We performed a prospective non interventional study in which we enrolled 185 consecutive patients with MM, not on chronic renal replacement therapy, who underwent ASCT between January 2016 and December 2017. All patients were followed for 90 days starting from the day of ASCT (baseline). The aims of our study were incidence of AKI within the first 30 days after ASCT and identification of risk factors for AKI occurrence.

The study was conducted in accordance with the Declaration of Helsinki human rights and was approved by the Institutional Review Board of Fundeni Clinical Institute. All the patients signed the informed consent.

2.2. Autologous stem cells transplantation

Eligibility criteria for ASCT included age between 18 and 75 years, prior psychiatric evaluation, no severe major organ failure (lung, heart, liver), no active infections, no uncontrolled diabetes mellitus, and performance status ≤2 according to Eastern Oncology Cooperative Group (ECOG).11 There was no limitation by kidney function. Prior to ASCT, patients were treated with four to six series of chemotherapy according to local protocols (CyBorD, cyclophosphamide, bortezomib, dexamethasone or PAD, bortezomib, doxorubicin, dexamethasone). The source of hematopoietic progenitor cells was peripheral stem cells. Stem cell grafts were harvested after mobilization with granulocyte‐colony stimulating factor G‐CSF (filgrastim) 10 to 16 μg/kg, or after cyclophosphamide 3 g/m2 followed by G‐CSF. Myeloablative standard conditioning with melphalan intravenously in single dose was used. Melphalan dose (140 or 200 mg/m2) was established per protocol according to age, kidney function, and performance status. Stem cells were infused 48 hours after conditioning with daily administration of G‐CSF (5 mg/kg) starting day +5. Prophylactic antibiotics and antivirals (ciprofloxacin and acyclovir) were given to all patients. Broad‐spectrum antibiotics were used for febrile neutropenia as per institutional protocol.

2.3. Collected data and follow‐up

Clinical and laboratory data were collected at baseline, except serum beta2 microglobulin (β2MG) and serum free κ and λ light chains which were measured prior to the myeloablative conditioning.

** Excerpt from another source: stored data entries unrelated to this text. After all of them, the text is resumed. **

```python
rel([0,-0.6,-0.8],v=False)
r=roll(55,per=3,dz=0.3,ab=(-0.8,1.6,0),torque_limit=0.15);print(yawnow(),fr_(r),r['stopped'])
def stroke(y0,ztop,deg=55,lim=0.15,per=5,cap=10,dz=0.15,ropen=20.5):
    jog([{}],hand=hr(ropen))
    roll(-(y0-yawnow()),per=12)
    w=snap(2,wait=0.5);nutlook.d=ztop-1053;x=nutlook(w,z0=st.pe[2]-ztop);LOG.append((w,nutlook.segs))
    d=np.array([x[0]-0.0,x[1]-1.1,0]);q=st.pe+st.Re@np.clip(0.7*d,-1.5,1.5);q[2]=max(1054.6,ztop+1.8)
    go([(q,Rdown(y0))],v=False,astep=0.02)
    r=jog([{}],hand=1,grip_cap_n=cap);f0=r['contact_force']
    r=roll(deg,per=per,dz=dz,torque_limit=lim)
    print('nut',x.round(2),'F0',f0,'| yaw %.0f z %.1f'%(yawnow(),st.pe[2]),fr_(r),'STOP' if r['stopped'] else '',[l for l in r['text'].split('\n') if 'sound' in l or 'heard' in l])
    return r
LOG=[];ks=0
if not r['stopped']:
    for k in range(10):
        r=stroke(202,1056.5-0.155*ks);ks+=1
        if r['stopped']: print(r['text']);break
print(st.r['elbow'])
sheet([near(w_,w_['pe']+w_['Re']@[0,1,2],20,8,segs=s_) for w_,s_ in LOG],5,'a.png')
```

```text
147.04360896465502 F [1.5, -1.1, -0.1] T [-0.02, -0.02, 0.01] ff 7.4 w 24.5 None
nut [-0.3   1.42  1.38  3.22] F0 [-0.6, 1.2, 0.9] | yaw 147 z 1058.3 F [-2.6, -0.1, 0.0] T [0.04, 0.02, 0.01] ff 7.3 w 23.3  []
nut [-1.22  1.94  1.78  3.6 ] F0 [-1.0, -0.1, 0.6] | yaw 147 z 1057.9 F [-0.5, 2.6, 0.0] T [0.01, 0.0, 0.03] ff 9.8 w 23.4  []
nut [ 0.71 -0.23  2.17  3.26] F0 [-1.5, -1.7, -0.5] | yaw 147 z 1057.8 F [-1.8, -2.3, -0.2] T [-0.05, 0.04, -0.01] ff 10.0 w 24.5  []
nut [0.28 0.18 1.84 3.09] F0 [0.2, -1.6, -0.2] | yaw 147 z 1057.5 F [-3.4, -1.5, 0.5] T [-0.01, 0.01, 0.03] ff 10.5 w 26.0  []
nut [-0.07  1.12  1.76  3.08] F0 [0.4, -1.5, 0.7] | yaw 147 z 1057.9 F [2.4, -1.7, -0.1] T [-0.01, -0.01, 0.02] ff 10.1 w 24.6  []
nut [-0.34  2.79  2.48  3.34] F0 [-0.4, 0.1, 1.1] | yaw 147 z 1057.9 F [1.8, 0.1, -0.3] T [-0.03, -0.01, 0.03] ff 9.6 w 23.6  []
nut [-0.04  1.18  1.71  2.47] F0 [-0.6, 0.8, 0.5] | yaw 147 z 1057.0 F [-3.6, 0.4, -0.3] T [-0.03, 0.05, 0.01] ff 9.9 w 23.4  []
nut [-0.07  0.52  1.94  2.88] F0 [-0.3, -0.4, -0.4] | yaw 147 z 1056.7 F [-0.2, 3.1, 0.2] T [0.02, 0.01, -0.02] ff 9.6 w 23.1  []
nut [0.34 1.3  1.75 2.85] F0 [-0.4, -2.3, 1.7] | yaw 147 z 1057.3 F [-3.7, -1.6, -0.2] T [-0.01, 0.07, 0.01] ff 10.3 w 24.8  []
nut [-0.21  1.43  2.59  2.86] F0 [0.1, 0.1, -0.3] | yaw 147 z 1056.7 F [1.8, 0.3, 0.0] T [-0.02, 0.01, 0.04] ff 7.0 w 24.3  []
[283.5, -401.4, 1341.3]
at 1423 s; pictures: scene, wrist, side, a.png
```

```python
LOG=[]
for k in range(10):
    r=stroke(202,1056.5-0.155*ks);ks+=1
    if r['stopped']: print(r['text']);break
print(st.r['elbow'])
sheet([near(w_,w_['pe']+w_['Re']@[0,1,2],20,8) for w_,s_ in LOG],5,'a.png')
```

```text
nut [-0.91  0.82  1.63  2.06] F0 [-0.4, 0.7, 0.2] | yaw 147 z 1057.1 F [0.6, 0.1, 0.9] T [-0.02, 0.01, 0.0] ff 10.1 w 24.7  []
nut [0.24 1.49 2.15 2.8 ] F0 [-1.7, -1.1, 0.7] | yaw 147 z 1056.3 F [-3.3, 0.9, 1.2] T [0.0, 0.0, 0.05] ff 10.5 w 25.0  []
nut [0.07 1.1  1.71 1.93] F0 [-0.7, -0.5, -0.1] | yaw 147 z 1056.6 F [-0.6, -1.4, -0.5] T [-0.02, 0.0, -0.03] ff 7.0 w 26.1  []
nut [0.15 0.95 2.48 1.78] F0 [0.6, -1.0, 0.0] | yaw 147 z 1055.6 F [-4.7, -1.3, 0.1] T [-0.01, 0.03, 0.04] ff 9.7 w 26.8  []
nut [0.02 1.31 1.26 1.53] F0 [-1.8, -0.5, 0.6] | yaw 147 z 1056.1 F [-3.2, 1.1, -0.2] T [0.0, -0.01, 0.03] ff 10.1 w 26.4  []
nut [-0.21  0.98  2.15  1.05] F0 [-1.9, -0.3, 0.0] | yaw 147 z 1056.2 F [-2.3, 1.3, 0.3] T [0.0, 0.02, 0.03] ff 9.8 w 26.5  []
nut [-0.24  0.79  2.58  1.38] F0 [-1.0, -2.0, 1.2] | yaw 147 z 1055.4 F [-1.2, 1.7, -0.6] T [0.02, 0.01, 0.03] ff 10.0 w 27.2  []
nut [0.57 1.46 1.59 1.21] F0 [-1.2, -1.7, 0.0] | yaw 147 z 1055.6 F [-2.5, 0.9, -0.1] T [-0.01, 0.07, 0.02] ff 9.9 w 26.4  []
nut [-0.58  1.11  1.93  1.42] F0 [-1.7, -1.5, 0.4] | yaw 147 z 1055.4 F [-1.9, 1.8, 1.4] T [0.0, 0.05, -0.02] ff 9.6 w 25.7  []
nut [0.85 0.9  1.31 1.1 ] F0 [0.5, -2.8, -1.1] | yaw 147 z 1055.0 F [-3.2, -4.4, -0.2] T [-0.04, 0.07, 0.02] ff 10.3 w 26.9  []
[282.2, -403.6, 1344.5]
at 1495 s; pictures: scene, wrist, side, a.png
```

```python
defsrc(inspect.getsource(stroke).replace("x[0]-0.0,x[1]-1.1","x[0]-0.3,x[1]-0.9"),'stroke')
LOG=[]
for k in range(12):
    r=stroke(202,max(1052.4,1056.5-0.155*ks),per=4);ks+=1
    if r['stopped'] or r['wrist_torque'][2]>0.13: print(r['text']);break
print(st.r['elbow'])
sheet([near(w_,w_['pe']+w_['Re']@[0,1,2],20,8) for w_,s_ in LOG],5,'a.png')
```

Gender, age, and type of MM were recorded for all patients. Data regarding previous ASCT and comorbidities (diabetes mellitus, hypertension, congestive heart failure, CKD, AKI) were also recorded. The estimated glomerular filtration rate (eGFR) was estimated using the CKD‐EPI formula.12

During the study period, the patients were examined and blood for laboratory tests (including serum creatinine for eGFR assessment) was analyzed at least daily until engraftment and at day + 30 after ASCT. In patients with AKI, eGFR was evaluated also after 90 days following AKI episode. Discharge criteria were WBC >1500/mm3 and PLT > 20 000/mm3.

2.4. Definitions

AKI within the first 30 days after transplantation was defined and graded according to the KDIGO definitions and classification systems13; the highest stage of AKI occurring within the first 30 days after ASCT was used in analysis.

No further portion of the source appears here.